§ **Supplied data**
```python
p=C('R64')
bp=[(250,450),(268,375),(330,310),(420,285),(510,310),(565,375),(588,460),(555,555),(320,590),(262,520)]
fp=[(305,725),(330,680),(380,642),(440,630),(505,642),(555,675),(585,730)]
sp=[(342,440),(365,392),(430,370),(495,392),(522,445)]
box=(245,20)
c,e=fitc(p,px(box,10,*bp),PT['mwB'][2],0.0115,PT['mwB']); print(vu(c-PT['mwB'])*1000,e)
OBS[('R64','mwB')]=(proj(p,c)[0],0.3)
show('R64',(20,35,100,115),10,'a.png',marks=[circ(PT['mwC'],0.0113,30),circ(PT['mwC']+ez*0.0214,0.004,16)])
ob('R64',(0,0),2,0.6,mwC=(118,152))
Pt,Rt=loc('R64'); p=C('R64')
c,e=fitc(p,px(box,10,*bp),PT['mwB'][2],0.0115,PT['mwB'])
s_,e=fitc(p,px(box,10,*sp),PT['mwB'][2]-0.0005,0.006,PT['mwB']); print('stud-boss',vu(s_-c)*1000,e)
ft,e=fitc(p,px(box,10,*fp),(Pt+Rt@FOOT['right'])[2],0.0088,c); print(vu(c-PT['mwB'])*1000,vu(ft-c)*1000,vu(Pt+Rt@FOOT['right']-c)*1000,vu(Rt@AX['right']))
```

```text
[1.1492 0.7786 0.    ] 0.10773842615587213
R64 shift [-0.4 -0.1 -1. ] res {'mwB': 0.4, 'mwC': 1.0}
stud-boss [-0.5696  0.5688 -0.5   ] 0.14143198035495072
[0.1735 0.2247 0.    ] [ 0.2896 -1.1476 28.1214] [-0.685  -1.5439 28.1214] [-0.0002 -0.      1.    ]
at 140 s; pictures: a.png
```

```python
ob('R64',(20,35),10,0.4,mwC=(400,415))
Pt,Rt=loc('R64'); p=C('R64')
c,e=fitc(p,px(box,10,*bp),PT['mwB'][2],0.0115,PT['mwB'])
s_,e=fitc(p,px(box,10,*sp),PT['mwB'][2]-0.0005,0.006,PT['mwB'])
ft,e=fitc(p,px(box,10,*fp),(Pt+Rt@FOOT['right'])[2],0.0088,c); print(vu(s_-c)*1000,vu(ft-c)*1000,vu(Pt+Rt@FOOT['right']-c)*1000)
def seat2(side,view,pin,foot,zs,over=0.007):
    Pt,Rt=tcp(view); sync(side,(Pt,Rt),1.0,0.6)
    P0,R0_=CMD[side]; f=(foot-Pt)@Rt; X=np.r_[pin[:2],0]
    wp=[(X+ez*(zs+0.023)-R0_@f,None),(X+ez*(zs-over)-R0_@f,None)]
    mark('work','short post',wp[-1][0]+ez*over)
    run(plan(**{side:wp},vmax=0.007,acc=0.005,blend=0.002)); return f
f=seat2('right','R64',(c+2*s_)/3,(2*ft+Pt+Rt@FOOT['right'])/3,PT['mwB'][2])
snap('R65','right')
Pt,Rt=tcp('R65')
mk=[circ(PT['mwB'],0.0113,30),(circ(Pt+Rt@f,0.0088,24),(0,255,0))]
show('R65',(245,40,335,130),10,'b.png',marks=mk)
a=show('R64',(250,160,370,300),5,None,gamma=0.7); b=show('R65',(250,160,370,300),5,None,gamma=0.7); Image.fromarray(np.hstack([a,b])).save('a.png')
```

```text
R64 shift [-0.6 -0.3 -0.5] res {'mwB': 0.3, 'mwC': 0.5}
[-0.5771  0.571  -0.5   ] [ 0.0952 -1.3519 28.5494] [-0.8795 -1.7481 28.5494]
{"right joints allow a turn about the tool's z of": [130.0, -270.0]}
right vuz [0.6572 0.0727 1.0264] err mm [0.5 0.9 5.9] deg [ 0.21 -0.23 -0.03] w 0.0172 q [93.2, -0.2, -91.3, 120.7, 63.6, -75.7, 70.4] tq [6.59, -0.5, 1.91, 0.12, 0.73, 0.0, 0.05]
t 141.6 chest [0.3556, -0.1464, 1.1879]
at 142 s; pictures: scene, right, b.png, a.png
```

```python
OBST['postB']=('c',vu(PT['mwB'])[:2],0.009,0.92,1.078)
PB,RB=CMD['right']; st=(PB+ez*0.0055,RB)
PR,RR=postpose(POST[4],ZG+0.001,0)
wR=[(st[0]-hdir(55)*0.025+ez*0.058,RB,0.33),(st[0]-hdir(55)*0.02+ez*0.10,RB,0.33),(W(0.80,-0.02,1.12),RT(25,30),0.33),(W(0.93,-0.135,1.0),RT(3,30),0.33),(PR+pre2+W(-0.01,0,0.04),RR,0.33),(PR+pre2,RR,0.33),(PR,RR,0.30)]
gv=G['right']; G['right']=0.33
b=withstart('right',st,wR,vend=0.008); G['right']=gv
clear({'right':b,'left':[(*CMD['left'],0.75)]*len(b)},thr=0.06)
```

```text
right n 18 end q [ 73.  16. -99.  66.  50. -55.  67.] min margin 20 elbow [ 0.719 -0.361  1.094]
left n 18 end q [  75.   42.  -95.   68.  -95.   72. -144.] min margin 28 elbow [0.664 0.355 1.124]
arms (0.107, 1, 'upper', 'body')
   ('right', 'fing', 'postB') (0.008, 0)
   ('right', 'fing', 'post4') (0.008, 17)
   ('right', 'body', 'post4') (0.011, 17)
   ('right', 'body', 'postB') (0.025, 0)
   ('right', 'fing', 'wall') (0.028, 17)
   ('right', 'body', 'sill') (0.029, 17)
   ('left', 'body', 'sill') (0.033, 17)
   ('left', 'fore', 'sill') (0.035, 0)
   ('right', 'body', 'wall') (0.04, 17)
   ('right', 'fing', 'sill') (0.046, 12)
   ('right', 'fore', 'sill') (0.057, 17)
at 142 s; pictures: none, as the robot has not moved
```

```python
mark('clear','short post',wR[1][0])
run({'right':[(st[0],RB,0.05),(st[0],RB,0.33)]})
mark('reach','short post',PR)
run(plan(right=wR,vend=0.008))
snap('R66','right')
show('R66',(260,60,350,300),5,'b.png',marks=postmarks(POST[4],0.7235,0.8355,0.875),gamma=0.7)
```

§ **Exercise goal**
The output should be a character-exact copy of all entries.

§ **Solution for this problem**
```python
p=C('R64')
bp=[(250,450),(268,375),(330,310),(420,285),(510,310),(565,375),(588,460),(555,555),(320,590),(262,520)]
fp=[(305,725),(330,680),(380,642),(440,630),(505,642),(555,675),(585,730)]
sp=[(342,440),(365,392),(430,370),(495,392),(522,445)]
box=(245,20)
c,e=fitc(p,px(box,10,*bp),PT['mwB'][2],0.0115,PT['mwB']); print(vu(c-PT['mwB'])*1000,e)
OBS[('R64','mwB')]=(proj(p,c)[0],0.3)
show('R64',(20,35,100,115),10,'a.png',marks=[circ(PT['mwC'],0.0113,30),circ(PT['mwC']+ez*0.0214,0.004,16)])
ob('R64',(0,0),2,0.6,mwC=(118,152))
Pt,Rt=loc('R64'); p=C('R64')
c,e=fitc(p,px(box,10,*bp),PT['mwB'][2],0.0115,PT['mwB'])
s_,e=fitc(p,px(box,10,*sp),PT['mwB'][2]-0.0005,0.006,PT['mwB']); print('stud-boss',vu(s_-c)*1000,e)
ft,e=fitc(p,px(box,10,*fp),(Pt+Rt@FOOT['right'])[2],0.0088,c); print(vu(c-PT['mwB'])*1000,vu(ft-c)*1000,vu(Pt+Rt@FOOT['right']-c)*1000,vu(Rt@AX['right']))
```

```text
[1.1492 0.7786 0.    ] 0.10773842615587213
R64 shift [-0.4 -0.1 -1. ] res {'mwB': 0.4, 'mwC': 1.0}
stud-boss [-0.5696  0.5688 -0.5   ] 0.14143198035495072
[0.1735 0.2247 0.    ] [ 0.2896 -1.1476 28.1214] [-0.685  -1.5439 28.1214] [-0.0002 -0.      1.    ]
at 140 s; pictures: a.png
```

```python
ob('R64',(20,35),10,0.4,mwC=(400,415))
Pt,Rt=loc('R64'); p=C('R64')
c,e=fitc(p,px(box,10,*bp),PT['mwB'][2],0.0115,PT['mwB'])
s_,e=fitc(p,px(box,10,*sp),PT['mwB'][2]-0.0005,0.006,PT['mwB'])
ft,e=fitc(p,px(box,10,*fp),(Pt+Rt@FOOT['right'])[2],0.0088,c); print(vu(s_-c)*1000,vu(ft-c)*1000,vu(Pt+Rt@FOOT['right']-c)*1000)
def seat2(side,view,pin,foot,zs,over=0.007):
    Pt,Rt=tcp(view); sync(side,(Pt,Rt),1.0,0.6)
    P0,R0_=CMD[side]; f=(foot-Pt)@Rt; X=np.r_[pin[:2],0]
    wp=[(X+ez*(zs+0.023)-R0_@f,None),(X+ez*(zs-over)-R0_@f,None)]
    mark('work','short post',wp[-1][0]+ez*over)
    run(plan(**{side:wp},vmax=0.007,acc=0.005,blend=0.002)); return f
f=seat2('right','R64',(c+2*s_)/3,(2*ft+Pt+Rt@FOOT['right'])/3,PT['mwB'][2])
snap('R65','right')
Pt,Rt=tcp('R65')
mk=[circ(PT['mwB'],0.0113,30),(circ(Pt+Rt@f,0.0088,24),(0,255,0))]
show('R65',(245,40,335,130),10,'b.png',marks=mk)
a=show('R64',(250,160,370,300),5,None,gamma=0.7); b=show('R65',(250,160,370,300),5,None,gamma=0.7); Image.fromarray(np.hstack([a,b])).save('a.png')
```

```text
R64 shift [-0.6 -0.3 -0.5] res {'mwB': 0.3, 'mwC': 0.5}
[-0.5771  0.571  -0.5   ] [ 0.0952 -1.3519 28.5494] [-0.8795 -1.7481 28.5494]
{"right joints allow a turn about the tool's z of": [130.0, -270.0]}
right vuz [0.6572 0.0727 1.0264] err mm [0.5 0.9 5.9] deg [ 0.21 -0.23 -0.03] w 0.0172 q [93.2, -0.2, -91.3, 120.7, 63.6, -75.7, 70.4] tq [6.59, -0.5, 1.91, 0.12, 0.73, 0.0, 0.05]
t 141.6 chest [0.3556, -0.1464, 1.1879]
at 142 s; pictures: scene, right, b.png, a.png
```

```python
OBST['postB']=('c',vu(PT['mwB'])[:2],0.009,0.92,1.078)
PB,RB=CMD['right']; st=(PB+ez*0.0055,RB)
PR,RR=postpose(POST[4],ZG+0.001,0)
wR=[(st[0]-hdir(55)*0.025+ez*0.058,RB,0.33),(st[0]-hdir(55)*0.02+ez*0.10,RB,0.33),(W(0.80,-0.02,1.12),RT(25,30),0.33),(W(0.93,-0.135,1.0),RT(3,30),0.33),(PR+pre2+W(-0.01,0,0.04),RR,0.33),(PR+pre2,RR,0.33),(PR,RR,0.30)]
gv=G['right']; G['right']=0.33
b=withstart('right',st,wR,vend=0.008); G['right']=gv
clear({'right':b,'left':[(*CMD['left'],0.75)]*len(b)},thr=0.06)
```

```text
right n 18 end q [ 73.  16. -99.  66.  50. -55.  67.] min margin 20 elbow [ 0.719 -0.361  1.094]
left n 18 end q [  75.   42.  -95.   68.  -95.   72. -144.] min margin 28 elbow [0.664 0.355 1.124]
arms (0.107, 1, 'upper', 'body')
   ('right', 'fing', 'postB') (0.008, 0)
   ('right', 'fing', 'post4') (0.008, 17)
   ('right', 'body', 'post4') (0.011, 17)
   ('right', 'body', 'postB') (0.025, 0)
   ('right', 'fing', 'wall') (0.028, 17)
   ('right', 'body', 'sill') (0.029, 17)
   ('left', 'body', 'sill') (0.033, 17)
   ('left', 'fore', 'sill') (0.035, 0)
   ('right', 'body', 'wall') (0.04, 17)
   ('right', 'fing', 'sill') (0.046, 12)
   ('right', 'fore', 'sill') (0.057, 17)
at 142 s; pictures: none, as the robot has not moved
```

```python
mark('clear','short post',wR[1][0])
run({'right':[(st[0],RB,0.05),(st[0],RB,0.33)]})
mark('reach','short post',PR)
run(plan(right=wR,vend=0.008))
snap('R66','right')
show('R66',(260,60,350,300),5,'b.png',marks=postmarks(POST[4],0.7235,0.8355,0.875),gamma=0.7)
```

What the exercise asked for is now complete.